Sales tax was the city’s second-largest source of local tax revenue in March 2019, totaling $977,000. City Finance Director Larry Probst said March 2020 sales tax should be remitted by mid-May.
Probst said that while other local taxes levied on utilities like electricity, gas and water likely won’t be as affected as the sales, restaurant and hotel taxes, other city income from recreation fees and court fines are also expected to fall.
Michael Parks, the city’s communications director, declined to estimate the degree to which local revenues may soon be reduced but said city officials “expect it to be very impactful.”
Maintaining solid financial footing
Financial services companies Moody’s and Standard & Poor’s visited Harrisonburg earlier this year to assess the city’s ability to shoulder another $140 million in debt to build the high school, finish building the Eastern Raw Water Line, and construct a new public works facility.

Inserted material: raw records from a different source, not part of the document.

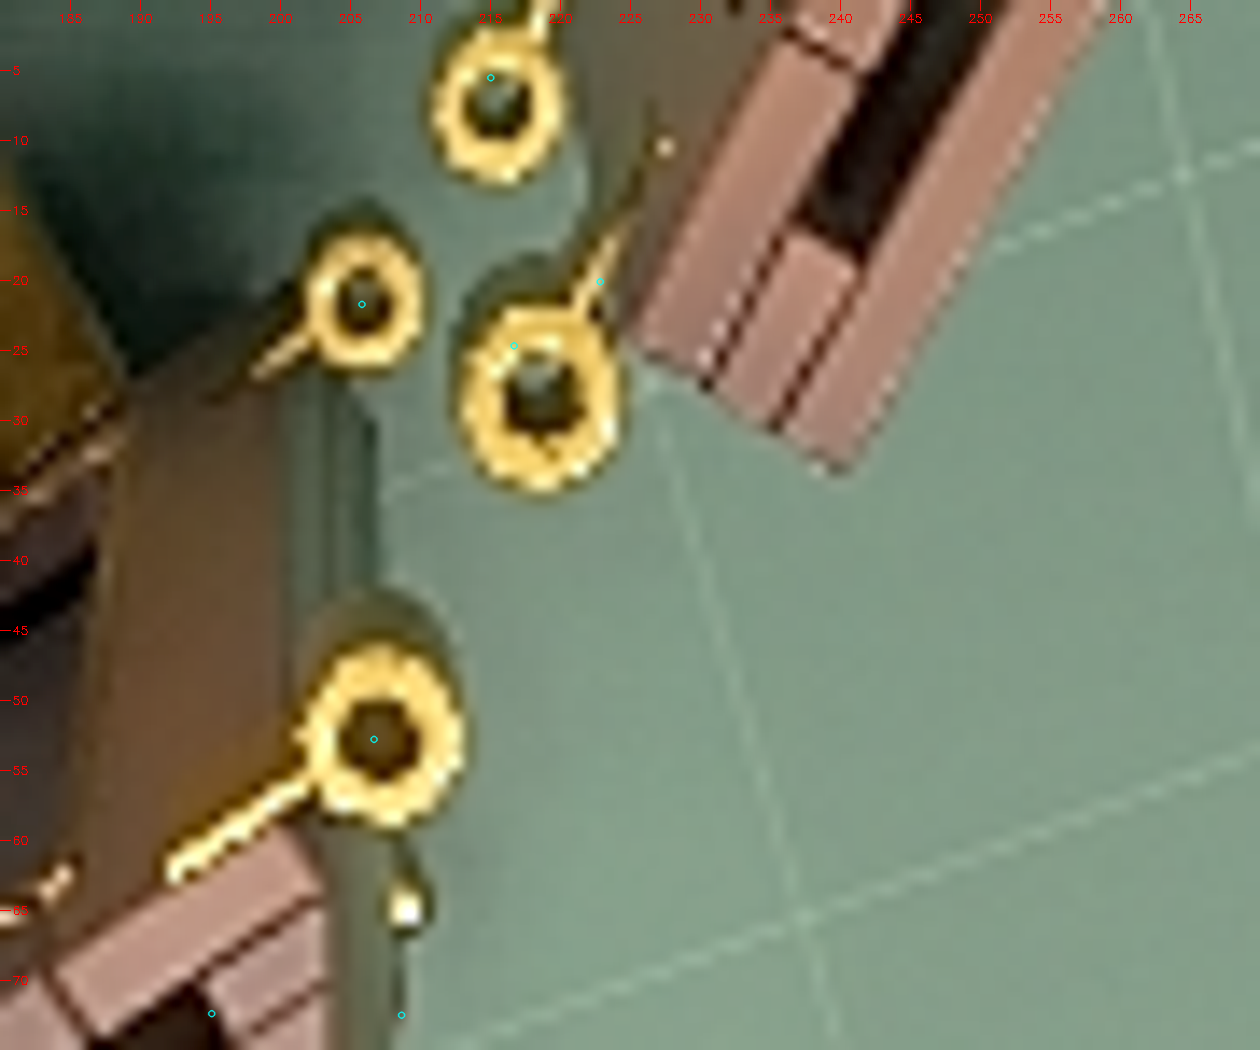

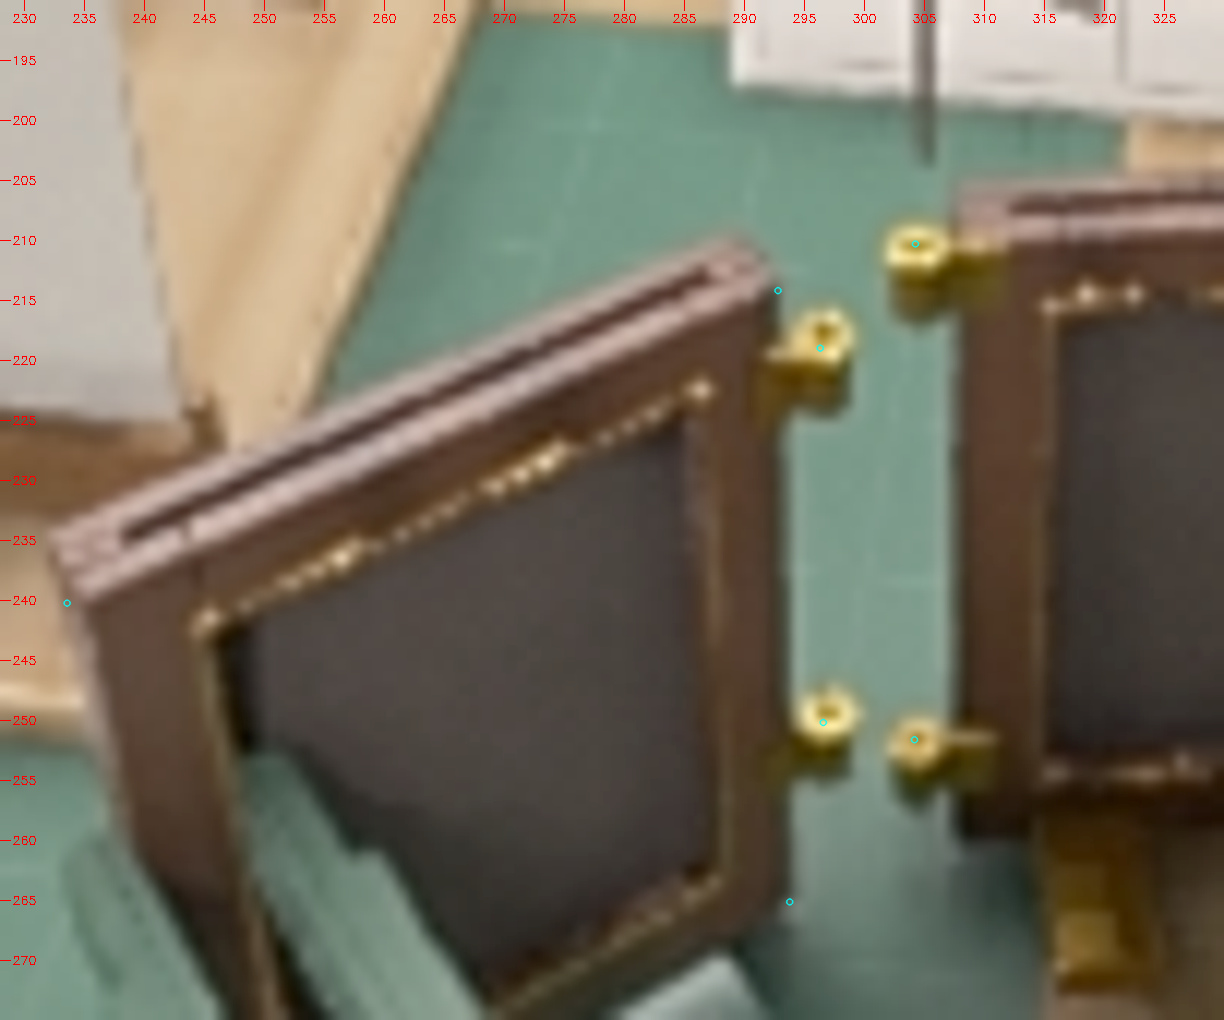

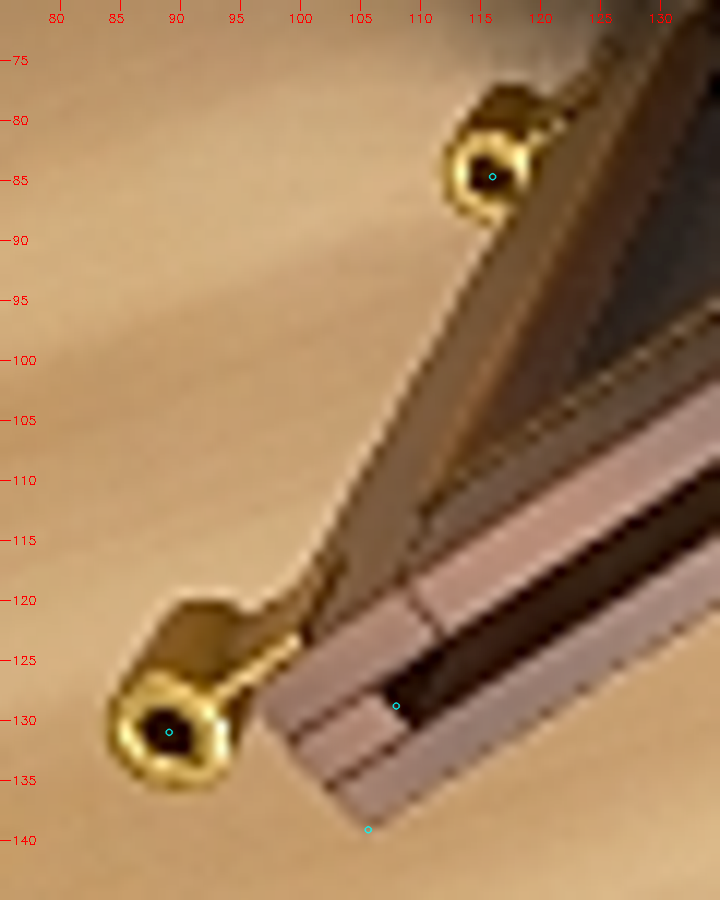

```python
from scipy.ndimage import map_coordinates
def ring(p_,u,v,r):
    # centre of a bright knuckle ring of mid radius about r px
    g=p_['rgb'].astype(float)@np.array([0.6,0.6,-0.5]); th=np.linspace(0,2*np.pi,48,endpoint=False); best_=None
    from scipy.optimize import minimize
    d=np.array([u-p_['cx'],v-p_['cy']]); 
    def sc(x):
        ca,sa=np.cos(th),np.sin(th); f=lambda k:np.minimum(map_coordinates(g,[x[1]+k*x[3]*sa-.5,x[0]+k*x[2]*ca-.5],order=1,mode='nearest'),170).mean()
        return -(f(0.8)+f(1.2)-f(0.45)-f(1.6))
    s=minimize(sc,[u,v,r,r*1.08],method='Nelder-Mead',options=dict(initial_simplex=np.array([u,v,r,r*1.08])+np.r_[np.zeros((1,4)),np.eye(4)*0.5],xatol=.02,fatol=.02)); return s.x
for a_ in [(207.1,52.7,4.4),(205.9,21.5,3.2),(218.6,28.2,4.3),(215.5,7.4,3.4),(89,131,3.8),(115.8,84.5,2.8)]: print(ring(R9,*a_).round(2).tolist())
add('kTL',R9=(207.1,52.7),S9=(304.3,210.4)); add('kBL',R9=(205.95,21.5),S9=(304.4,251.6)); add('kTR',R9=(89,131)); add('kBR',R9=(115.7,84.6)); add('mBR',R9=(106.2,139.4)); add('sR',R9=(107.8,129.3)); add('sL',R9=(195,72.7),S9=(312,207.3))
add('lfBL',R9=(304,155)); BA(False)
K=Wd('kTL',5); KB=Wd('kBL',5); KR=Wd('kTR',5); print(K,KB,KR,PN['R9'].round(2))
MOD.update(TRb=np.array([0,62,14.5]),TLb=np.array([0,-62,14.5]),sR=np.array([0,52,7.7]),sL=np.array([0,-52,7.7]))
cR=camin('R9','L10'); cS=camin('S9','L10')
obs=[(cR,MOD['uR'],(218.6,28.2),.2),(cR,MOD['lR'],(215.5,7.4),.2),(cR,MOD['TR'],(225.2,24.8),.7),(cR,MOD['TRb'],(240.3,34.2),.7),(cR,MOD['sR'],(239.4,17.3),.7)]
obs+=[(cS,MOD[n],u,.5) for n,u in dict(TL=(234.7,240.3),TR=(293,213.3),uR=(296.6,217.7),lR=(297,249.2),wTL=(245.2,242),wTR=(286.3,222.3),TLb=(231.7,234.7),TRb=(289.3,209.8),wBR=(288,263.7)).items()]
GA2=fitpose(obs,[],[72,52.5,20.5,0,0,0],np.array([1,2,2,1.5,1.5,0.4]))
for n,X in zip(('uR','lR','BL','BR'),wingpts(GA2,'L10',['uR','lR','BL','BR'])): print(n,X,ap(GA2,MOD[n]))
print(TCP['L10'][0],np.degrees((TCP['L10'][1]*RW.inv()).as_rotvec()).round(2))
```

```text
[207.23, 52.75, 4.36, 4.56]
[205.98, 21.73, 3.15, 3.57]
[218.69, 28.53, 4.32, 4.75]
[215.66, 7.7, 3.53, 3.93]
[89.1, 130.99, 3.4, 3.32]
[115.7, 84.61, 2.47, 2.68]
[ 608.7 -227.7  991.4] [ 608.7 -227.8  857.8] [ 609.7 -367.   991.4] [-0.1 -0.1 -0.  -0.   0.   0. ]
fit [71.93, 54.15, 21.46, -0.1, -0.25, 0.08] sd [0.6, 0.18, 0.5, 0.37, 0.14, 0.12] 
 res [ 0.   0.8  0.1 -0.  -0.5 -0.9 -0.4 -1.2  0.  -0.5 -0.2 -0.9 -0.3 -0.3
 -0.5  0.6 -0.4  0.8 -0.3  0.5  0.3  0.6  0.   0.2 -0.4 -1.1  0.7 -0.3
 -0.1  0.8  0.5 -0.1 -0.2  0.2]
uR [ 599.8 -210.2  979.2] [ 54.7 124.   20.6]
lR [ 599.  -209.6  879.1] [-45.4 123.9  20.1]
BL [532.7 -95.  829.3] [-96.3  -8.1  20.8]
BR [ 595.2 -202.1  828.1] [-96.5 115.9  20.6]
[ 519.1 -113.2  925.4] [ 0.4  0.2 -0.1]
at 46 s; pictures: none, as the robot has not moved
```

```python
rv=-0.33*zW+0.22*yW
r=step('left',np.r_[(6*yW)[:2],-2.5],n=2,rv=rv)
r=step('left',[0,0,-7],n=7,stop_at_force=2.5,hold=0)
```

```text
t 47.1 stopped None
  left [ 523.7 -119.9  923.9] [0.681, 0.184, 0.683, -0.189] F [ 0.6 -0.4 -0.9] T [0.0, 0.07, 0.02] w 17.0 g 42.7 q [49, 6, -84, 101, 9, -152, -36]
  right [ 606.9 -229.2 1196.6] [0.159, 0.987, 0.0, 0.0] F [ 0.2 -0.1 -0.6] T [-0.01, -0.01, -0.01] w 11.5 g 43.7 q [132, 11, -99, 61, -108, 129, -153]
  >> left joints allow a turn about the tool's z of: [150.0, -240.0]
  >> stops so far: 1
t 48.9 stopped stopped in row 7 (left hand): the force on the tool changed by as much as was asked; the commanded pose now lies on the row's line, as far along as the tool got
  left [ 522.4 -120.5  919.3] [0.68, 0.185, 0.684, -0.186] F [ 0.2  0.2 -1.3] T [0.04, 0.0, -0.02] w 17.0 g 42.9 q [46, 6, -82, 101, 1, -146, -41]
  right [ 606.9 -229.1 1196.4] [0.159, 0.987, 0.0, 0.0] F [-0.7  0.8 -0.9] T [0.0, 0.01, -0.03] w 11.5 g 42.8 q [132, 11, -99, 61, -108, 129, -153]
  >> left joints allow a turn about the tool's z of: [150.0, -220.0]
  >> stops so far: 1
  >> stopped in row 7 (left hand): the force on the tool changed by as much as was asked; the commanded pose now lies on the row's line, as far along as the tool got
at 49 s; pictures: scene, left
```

Campbell said in the liaison meeting that the city maintained its previous bond rating of AA on both rubrics, even with the impending extra debt.
“I was really pleased with that,” Campbell said.
He and his staff intended to go to the bond market to generate those funds – right as the pandemic hit Virginia, making the market “extremely volatile.” Campbell said financial advisors then recommended they delay issuing those bonds.
The high school isn’t the only capital project that could be affected by COVID-19.
Campbell plans to present his budget for fiscal year 2021 to the council at its April 14 meeting.
He told The Citizen that, as soon as the city council approves the budget, it will have to be amended, which could look like “delaying projects … cancelling projects, potential hiring freezes. Everything is on the table right now.”
Campbell said Harrisonburg is “being very prudent and practical in our approach,” responding financially to COVID-19 in a way that maintains core services and vital infrastructure, although it may mean other expenses get cut.
“The challenge is just the uncertainty. We’re still in the middle of the pandemic … we don’t know when we’re going to be able to turn that curve,” he said. “The key to successfully getting through this is to make sure we can adapt appropriately based on the changing environment.”
Allowing a virtual way to conduct public business
The City Council is expected to pass an emergency ordinance during a special meeting this afternoon that will allow the school board and other public bodies, including the council and Planning Commission, to conduct meetings virtually, without a quorum gathered physically in order to adhere to social distancing guidelines.